While the highly infectious delta variant of the coronavirus that causes COVID-19 is quickly becoming the dominant strain globally, it so far appears to not have come with a big increase in hospitalizations or death, as seen in Israel and the U.K.

That might lead some to think “exit waves” of infections are a “necessary evil” to reopening economies in countries where the most of the population still hasn’t been vaccinated. Such a strategy carries huge risks, warned Ben May, director of global macro research at Oxford Economics, in a note that published Monday.

“The first is that allowing high cases raises the likelihood of new variants emerging. We expect policy makers to place little weight on this issue and then cross their fingers and hope new variants don’t emerge domestically,” said May. That’s as countries become more focused on preventing the spread to their own economies.

“Such behavior is a classic example of a negative externality — the gains of reopening largely benefit the domestic economy while the costs of a new variant emerging would be borne by the whole world,” said May.

Chart shows economies that have reported more than 100 sequenced cases of the delta variant. In 13, it accounts for over 50% of cases. The number is probably understated in countries that aren’t testing for variants, says Oxford Economics.

May said allowing a surge in cases would also undermine the “positive effect on the economy from looser restrictions.” In other words, it would lead to more people in quarantine and therefore supply-side disruptions, as well as fears of contagion leading to less mobility.

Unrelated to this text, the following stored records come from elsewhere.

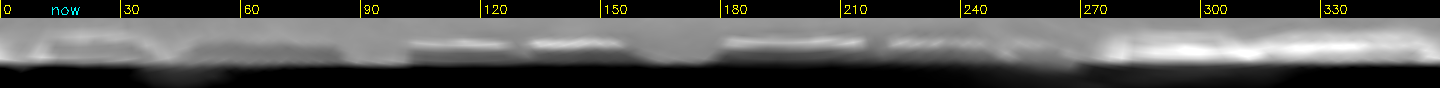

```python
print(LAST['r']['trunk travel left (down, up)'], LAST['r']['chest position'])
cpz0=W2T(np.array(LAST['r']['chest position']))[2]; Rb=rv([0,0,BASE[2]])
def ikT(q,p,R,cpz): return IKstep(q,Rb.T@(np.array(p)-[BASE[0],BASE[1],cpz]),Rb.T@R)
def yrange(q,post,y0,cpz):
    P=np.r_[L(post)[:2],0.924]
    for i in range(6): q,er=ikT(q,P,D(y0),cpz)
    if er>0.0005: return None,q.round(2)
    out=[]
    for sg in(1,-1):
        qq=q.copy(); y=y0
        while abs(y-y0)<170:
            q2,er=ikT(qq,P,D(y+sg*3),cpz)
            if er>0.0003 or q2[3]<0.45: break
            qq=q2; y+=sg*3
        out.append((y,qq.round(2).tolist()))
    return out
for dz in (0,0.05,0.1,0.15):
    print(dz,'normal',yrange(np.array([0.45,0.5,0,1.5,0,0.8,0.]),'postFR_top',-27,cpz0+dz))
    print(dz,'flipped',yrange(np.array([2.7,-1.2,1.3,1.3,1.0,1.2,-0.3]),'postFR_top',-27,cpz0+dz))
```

The U.K. government has come under criticism for its plans to relax all restrictions as of July 19, as Prime Minister Boris Johnson argued that it was far better to allow for a surge in cases in summer, when schools are on vacation than in winter, when the virus could have an advantage. Health secretary Sajid Javid has warned that cases averaging about 30,000 a day could climb to 100,000 during the summer.

One scientific model has suggested that, when it does peak, the U.K. outbreak that is being driven by the delta variant will send more than 1,000 people to hospital a day and kill 100 a day. A recent letter signed by more than 120 of the world’s leading scientists has protested the U.K. government’s relaxation strategy and laid out the dangers of that policy.

Oxford Economics’ May said that the current wave of U.K. cases has been driven by the fact that one shot of vaccines such as those from AstraZeneca

–Oxford University and Pfizer


provide far less protection against the delta variant.

Read: Pfizer, citing Israeli data that says the delta variant is making its COVID-19 shot less effective, calls for boosters. Medical experts say it’s too soon to worry.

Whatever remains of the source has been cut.